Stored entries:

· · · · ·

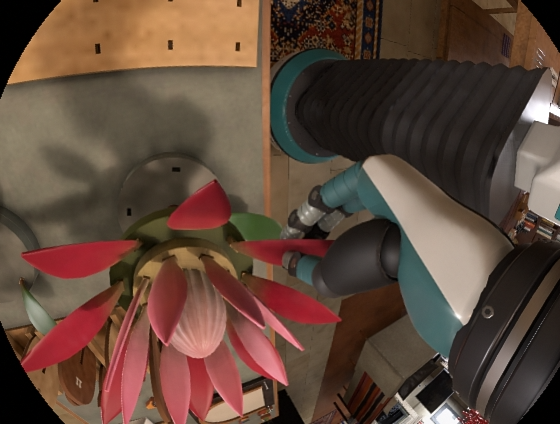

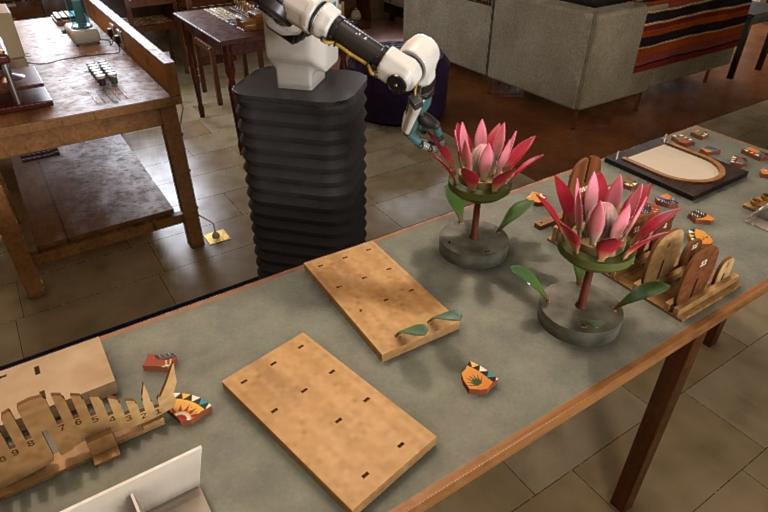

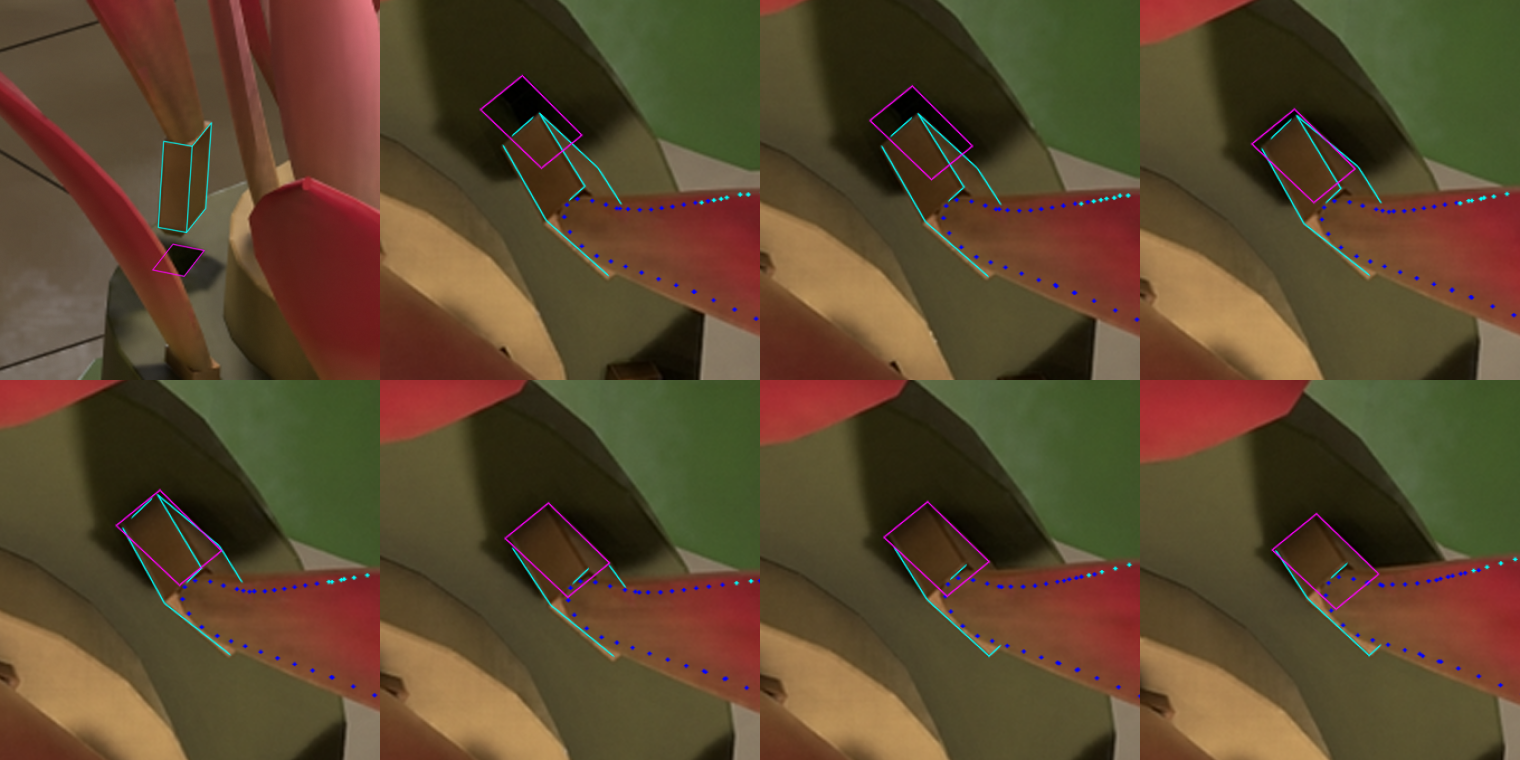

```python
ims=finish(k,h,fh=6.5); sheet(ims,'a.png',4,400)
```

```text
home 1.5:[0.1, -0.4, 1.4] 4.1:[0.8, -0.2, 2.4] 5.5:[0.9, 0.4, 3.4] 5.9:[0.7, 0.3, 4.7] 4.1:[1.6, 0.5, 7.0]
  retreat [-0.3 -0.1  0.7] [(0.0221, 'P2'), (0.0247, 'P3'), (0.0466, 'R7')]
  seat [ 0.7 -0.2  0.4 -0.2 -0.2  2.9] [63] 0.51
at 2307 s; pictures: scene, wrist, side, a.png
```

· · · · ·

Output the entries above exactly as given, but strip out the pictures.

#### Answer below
```python
ims=finish(k,h,fh=6.5); sheet(ims,'a.png',4,400)
```

```text
home 1.5:[0.1, -0.4, 1.4] 4.1:[0.8, -0.2, 2.4] 5.5:[0.9, 0.4, 3.4] 5.9:[0.7, 0.3, 4.7] 4.1:[1.6, 0.5, 7.0]
  retreat [-0.3 -0.1  0.7] [(0.0221, 'P2'), (0.0247, 'P3'), (0.0466, 'R7')]
  seat [ 0.7 -0.2  0.4 -0.2 -0.2  2.9] [63] 0.51
at 2307 s; pictures: scene, wrist, side, a.png
```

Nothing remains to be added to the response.